One Law For The Rich and One Law For The Poor
[info]j2r wrote:
Tuesday, 7 July 2009 at 09:12 am (UTC)
Aren?t these wealthy ones who don?t earn what they get through effort happy with paying a fair level of income tax?

To fiddle their ways around the tax system to avoid paying tax is immoral and we all know solicitors and accountants help the wealthy be seen as legally correct in what they do when in fact they are morally corrupt.

I am glad I have never worked in these industries which supports this greed and corruption.

All I can see is that there must be an underlying weakness in the integrity of their status and achievements for them to need preferential treatment over the normal worker all the time.

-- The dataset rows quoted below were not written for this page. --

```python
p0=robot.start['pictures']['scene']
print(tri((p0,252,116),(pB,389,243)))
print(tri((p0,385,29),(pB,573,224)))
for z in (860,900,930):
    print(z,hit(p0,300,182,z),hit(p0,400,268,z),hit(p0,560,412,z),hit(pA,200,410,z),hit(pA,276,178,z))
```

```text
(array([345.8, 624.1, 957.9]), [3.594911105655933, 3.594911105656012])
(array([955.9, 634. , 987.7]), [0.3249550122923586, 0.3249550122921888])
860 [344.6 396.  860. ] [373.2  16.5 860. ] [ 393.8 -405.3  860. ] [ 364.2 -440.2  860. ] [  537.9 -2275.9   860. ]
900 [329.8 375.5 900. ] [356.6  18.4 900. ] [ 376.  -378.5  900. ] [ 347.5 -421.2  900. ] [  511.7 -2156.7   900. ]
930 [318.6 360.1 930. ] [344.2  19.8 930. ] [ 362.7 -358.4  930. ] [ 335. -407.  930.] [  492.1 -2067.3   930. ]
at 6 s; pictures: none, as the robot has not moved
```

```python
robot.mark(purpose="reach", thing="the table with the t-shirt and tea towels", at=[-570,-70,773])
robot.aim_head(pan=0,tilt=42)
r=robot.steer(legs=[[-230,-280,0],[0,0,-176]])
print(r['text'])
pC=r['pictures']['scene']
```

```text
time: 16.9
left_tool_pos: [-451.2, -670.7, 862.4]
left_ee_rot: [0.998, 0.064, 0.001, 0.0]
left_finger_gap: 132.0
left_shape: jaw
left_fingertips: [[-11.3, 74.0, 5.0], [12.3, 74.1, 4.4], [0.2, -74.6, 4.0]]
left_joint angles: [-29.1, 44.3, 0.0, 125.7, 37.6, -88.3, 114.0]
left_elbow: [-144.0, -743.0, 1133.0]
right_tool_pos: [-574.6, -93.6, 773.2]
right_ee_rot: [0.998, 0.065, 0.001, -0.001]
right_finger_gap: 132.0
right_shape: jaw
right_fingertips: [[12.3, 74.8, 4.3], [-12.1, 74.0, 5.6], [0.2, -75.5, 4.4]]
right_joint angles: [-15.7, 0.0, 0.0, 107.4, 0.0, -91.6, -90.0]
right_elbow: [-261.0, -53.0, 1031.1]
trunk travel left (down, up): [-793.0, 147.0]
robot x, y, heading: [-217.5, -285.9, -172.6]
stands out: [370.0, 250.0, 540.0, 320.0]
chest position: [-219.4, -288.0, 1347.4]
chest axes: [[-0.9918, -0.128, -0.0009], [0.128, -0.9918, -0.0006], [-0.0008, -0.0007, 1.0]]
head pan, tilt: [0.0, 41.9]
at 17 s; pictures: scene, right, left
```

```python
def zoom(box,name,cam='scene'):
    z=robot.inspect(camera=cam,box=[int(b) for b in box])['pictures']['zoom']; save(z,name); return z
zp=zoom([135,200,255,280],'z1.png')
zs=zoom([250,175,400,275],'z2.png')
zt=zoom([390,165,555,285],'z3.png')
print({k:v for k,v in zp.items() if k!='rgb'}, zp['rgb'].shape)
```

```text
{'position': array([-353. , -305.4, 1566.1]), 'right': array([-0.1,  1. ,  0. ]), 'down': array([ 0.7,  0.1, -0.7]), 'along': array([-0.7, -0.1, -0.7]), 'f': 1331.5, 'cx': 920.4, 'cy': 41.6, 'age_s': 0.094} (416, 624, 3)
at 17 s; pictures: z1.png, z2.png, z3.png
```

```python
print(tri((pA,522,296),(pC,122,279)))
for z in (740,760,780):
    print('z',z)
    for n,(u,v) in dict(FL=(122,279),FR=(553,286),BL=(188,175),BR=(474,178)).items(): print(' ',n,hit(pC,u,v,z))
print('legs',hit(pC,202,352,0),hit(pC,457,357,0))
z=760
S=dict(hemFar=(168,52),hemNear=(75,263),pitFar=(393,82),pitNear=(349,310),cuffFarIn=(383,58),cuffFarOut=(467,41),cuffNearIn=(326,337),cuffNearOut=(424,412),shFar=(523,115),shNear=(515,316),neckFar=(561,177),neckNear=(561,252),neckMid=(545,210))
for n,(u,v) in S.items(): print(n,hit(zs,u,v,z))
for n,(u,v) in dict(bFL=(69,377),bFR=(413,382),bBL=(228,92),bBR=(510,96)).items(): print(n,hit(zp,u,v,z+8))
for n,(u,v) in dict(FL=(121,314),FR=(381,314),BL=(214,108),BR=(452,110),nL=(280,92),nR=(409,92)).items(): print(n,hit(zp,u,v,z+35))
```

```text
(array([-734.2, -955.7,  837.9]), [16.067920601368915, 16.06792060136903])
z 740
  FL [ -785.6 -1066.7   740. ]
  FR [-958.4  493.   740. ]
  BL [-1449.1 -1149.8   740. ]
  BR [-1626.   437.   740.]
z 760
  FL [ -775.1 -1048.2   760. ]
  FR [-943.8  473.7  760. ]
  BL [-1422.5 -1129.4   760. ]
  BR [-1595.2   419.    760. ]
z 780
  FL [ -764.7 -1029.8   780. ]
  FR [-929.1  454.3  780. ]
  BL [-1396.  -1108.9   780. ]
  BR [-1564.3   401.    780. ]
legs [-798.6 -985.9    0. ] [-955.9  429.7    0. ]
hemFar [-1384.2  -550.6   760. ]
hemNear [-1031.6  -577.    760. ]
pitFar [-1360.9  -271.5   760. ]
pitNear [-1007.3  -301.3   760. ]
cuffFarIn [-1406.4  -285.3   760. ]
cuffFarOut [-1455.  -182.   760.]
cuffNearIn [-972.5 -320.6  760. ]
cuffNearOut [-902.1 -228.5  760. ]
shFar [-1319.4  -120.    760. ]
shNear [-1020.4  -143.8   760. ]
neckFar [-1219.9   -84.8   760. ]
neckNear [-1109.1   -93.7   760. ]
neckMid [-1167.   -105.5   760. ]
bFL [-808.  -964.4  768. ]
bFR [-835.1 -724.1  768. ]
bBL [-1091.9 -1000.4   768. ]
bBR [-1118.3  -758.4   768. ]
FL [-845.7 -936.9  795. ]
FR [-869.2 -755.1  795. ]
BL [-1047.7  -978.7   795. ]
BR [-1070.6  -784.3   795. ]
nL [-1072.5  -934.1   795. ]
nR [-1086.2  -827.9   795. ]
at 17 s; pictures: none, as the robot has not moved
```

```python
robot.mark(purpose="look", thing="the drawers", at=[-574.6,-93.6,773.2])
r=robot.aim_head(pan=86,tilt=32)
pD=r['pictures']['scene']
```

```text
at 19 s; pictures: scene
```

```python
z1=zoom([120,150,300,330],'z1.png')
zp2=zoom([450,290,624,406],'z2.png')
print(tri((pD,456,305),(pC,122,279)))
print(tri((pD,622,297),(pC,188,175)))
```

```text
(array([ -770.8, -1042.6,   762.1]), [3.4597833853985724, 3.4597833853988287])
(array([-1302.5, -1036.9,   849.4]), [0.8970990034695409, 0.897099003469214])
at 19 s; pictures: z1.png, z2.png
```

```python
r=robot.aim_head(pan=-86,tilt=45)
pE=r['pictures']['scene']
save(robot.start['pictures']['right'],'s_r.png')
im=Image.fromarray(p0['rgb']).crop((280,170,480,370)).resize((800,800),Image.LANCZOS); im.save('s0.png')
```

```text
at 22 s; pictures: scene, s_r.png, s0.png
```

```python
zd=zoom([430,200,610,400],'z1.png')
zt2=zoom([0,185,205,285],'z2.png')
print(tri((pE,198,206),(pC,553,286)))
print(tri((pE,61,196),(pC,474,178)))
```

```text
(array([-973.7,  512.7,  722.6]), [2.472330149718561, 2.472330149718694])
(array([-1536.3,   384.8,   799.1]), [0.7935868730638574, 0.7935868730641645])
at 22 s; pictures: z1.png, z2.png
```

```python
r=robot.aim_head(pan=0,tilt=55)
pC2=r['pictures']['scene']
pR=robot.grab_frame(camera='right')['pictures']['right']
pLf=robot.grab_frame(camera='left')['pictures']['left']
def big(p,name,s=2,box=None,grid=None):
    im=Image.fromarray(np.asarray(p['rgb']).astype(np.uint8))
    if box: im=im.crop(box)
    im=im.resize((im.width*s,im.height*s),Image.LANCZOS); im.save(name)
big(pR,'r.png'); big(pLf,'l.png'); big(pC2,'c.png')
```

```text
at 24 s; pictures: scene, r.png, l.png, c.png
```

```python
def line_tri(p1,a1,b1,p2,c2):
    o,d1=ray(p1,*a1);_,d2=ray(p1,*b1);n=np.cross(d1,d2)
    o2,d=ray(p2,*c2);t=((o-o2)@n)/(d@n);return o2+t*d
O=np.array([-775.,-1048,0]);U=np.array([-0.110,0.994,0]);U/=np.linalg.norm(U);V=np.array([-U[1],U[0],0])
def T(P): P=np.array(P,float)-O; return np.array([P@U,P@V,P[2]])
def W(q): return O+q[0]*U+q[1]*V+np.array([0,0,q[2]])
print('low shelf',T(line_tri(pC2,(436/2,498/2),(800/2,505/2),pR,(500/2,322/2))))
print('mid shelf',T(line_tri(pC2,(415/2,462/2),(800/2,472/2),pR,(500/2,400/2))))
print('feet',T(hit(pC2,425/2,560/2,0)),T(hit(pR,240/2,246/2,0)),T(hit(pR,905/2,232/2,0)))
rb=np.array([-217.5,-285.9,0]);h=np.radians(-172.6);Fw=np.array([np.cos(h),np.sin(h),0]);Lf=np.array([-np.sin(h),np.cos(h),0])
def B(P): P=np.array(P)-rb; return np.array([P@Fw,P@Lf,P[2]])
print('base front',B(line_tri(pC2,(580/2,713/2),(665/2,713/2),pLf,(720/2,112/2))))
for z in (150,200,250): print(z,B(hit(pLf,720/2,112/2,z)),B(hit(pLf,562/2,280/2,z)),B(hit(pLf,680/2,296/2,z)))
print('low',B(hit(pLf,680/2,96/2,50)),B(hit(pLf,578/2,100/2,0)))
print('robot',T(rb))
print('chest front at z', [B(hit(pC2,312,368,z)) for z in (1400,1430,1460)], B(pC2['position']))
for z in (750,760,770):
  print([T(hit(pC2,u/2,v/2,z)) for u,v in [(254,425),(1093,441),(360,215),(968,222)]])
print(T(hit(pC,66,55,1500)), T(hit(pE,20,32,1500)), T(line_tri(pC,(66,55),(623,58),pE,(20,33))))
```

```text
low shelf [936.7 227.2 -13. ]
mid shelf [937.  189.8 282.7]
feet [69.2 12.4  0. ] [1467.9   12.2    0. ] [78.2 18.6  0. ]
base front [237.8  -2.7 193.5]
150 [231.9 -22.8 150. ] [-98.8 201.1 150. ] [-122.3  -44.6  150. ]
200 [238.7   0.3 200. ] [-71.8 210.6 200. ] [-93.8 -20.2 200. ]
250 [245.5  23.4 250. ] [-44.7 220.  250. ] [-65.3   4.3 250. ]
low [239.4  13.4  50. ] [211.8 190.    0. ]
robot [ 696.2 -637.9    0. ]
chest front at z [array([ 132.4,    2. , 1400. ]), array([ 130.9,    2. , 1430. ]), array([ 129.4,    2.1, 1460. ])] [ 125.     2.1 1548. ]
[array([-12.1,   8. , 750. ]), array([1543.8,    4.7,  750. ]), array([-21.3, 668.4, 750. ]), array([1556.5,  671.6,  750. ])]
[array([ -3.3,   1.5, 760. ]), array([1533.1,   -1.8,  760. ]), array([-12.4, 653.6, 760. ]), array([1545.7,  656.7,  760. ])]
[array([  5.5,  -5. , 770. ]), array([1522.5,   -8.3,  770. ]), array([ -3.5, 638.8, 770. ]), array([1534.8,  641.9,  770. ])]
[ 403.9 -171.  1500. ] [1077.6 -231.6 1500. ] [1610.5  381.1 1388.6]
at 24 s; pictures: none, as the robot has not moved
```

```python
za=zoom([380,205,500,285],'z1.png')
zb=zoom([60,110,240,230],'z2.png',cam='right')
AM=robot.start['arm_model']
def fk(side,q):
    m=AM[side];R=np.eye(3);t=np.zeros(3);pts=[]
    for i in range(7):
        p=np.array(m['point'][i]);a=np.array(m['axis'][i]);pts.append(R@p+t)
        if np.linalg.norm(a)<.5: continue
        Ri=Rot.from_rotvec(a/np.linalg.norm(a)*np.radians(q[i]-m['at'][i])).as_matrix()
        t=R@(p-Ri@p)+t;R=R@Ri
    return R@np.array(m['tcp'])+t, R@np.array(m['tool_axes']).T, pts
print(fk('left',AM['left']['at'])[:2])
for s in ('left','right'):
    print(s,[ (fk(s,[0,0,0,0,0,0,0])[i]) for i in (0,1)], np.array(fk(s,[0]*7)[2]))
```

I call this being spoon-fed with perks and privileges to maintain false one-upmanship.
50p 'evasion'
[info]binladenspup wrote:
Saturday, 11 July 2009 at 03:27 pm (UTC)
are we completely blind and stupid? did we not know the instant the tax rise was announced that accountants all over london were going to get round this? it was fool the masses into thinking we care and the 'bad men' who run the banks will pay for their greed. and nobody seemed to notice that the 2p rise in fuel duty alone would rob us of much more. never mind the money you will lose when the effects of 'quantative easing' (printing money out of thin air) kick in.
we deserve all the crap we get from powerless puppet politicians for being so stupid as to think they are there to serve us and not the giant corporations in oil, drugs, arms and banking.
wake up people you only have to find out where these stupid politicians get jobs when they're finished, and a lot of them during they're 'service' to the people!